Crystal and Functional Engineering for Unique Microporous Materials

Department of Synthetic Chemistry and Biological Chemistry, Kyoto University
○Susumu Kitagawa

The recent advent of porous coordination polymers (PCPs) or metal-organic frameworks (MOFs), as new functional microporous adsorbents, has attracted the attention of chemists due to scientific interest in the creation of unprecedented regular nano-sized spaces and in the finding of novel phenomena, as well as commercial interest in their application for storage, for separation and in heterogeneous catalysis.1-4 One of the advantages of PCPs, as compared with other microporous materials such as activated carbons, is designability, which provides a variety of surface properties based on organic ligands with functional groups, affording the potential to make the pore surfaces hydrophobic, hydrophilic, chiral and so on. This prominent feature leads us to expect that PCPs will show a high adsorption capability for specific molecules. However, few useful concepts and strategies for specific adsorption of smaller molecules have been established to date. Here, we have found superb sorption of C2H2 molecules on the functionalized surface of an PCP and show an enhanced “confinement effect”, which can be achieved by precisely and regularly arranged functionalities in the nano-sized pore wall, applicable to a highly stable, selective adsorption system.5 We have succeeded in obtaining interesting array structures of benzene6 and O2 7 molecules and observed their unusual properties in the nanochannel.
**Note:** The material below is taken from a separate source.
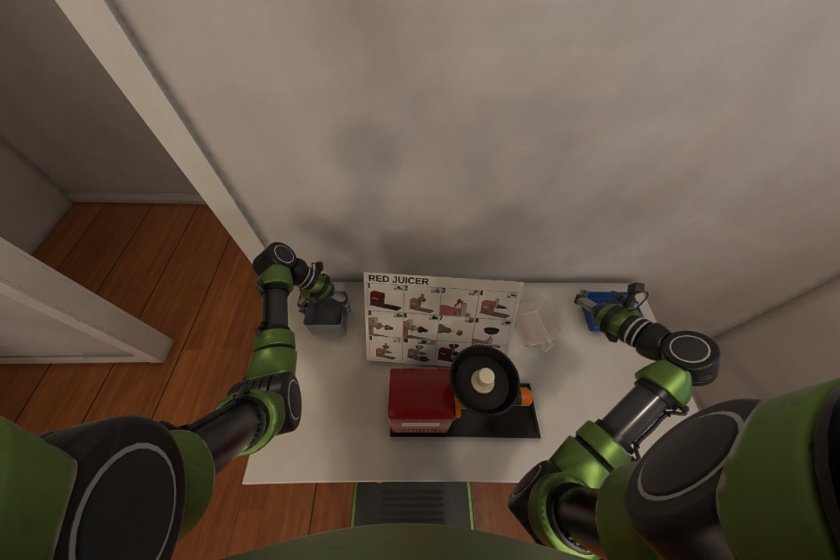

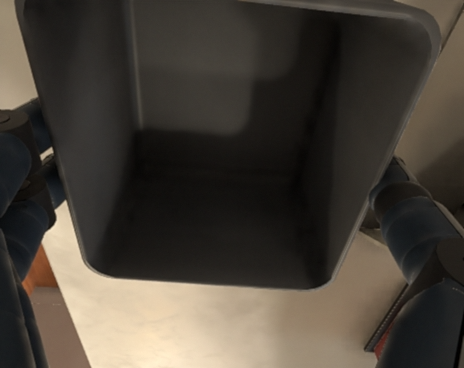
Recently, we have utilized the regular and tunable nanochannels of PCPs for fields of polymerization, which allows controlled living radical polymerization aswell as stereoregulated polymerization of substituted acetylenes,8 opening up a new dimensions in the field of porous materials

Reviews 1) S. Kitagawa et.al., Bull. Chem. Soc. Jpn, (Accounts), 1998, 71, 1739. 2) S. Kitagawa, et.al., Angew. Chem. Int. Ed,, 2004, 43, 2334. 3) S. Kitagawa et.al., Chem. Soc. Rev. 2005, 34, 109. 4) S. Kitagawa et.al., Chem. Commun. Feature Article,2006,701.
Original Papers 5) R. Matsuda, et.al., Nature, 2005, 436, 238. 6) R. Matsuda, et.al., J. Am. Chem. Soc. 2004, 43, 14063. 7) R. Kitaura, et.al., Science, 2002, 298, 2358. 8)) T. Uemura, et.al., Chem. Commun. 2005, 5968.